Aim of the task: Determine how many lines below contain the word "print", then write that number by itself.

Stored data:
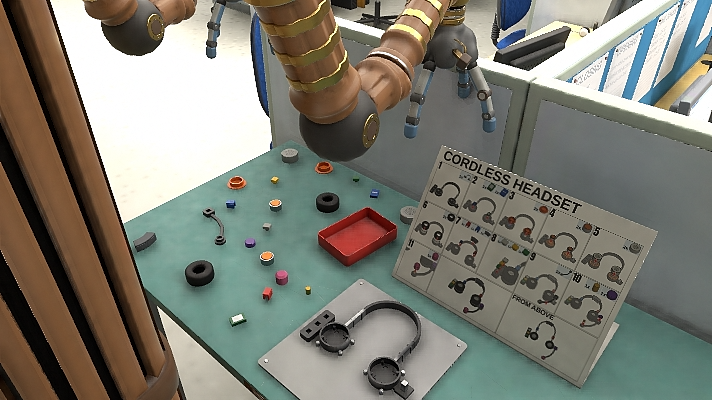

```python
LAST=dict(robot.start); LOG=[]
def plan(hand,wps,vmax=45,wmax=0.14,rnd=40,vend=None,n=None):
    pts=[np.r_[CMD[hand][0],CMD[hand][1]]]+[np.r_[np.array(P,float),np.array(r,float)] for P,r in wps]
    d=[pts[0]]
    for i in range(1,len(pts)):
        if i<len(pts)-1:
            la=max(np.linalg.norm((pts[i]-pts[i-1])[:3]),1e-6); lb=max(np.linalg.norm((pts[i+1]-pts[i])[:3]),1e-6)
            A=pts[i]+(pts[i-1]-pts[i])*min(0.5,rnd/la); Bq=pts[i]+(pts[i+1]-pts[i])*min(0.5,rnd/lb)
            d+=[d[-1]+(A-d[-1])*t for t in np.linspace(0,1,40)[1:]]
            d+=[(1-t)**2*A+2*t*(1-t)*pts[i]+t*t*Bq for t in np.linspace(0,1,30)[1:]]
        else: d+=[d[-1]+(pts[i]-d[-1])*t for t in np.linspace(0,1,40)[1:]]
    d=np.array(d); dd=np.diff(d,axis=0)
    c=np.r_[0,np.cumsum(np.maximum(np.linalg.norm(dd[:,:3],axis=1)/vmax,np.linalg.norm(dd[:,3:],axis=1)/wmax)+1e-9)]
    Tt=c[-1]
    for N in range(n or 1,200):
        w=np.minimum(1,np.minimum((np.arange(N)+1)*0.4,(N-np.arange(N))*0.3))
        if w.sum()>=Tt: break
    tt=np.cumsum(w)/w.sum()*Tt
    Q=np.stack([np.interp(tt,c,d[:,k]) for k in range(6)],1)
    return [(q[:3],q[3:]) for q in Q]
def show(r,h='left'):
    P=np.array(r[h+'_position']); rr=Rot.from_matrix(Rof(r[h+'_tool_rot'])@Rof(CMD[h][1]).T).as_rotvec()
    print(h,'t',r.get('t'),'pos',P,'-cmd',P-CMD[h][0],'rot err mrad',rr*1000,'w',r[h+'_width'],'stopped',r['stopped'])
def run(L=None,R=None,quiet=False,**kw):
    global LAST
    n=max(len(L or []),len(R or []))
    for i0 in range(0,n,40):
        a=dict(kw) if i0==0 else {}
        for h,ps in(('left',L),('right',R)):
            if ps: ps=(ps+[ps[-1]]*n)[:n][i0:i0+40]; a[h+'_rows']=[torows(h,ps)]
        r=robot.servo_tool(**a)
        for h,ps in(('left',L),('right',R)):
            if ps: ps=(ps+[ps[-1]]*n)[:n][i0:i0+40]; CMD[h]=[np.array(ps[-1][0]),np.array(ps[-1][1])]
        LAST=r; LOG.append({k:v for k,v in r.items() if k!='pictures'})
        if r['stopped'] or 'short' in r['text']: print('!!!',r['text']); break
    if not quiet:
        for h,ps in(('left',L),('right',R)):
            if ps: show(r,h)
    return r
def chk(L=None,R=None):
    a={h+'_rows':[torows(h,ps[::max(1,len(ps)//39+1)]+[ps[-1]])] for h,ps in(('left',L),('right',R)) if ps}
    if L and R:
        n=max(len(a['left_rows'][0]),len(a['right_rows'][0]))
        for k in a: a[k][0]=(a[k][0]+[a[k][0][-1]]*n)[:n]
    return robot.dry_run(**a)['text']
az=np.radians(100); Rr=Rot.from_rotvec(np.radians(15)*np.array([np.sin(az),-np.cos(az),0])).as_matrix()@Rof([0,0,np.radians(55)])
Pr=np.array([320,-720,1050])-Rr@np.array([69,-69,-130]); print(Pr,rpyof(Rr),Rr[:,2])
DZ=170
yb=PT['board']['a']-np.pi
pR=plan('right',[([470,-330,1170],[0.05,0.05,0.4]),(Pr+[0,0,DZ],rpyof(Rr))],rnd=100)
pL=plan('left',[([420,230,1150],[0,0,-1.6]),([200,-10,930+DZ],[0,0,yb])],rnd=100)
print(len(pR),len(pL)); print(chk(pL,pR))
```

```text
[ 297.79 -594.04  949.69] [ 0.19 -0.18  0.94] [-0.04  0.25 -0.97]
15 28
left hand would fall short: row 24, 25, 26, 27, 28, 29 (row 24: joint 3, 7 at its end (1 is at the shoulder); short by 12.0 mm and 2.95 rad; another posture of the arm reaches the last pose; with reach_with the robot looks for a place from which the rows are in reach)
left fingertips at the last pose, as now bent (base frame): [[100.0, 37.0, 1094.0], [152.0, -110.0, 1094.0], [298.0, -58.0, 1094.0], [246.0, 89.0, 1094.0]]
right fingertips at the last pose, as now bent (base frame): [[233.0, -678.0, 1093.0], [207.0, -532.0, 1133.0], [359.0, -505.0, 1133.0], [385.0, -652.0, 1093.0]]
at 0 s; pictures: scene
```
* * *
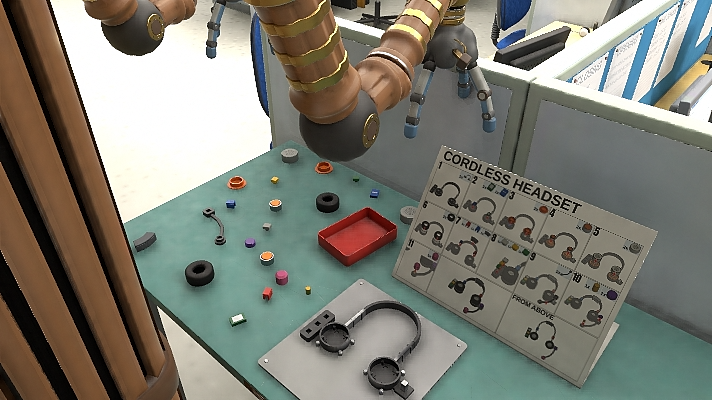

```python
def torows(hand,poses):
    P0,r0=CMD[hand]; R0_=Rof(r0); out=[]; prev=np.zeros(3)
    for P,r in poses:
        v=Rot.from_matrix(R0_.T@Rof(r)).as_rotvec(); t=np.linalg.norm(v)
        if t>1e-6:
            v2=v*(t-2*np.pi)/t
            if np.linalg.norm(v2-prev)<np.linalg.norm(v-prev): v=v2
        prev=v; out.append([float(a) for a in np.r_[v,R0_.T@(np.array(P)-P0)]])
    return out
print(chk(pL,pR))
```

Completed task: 5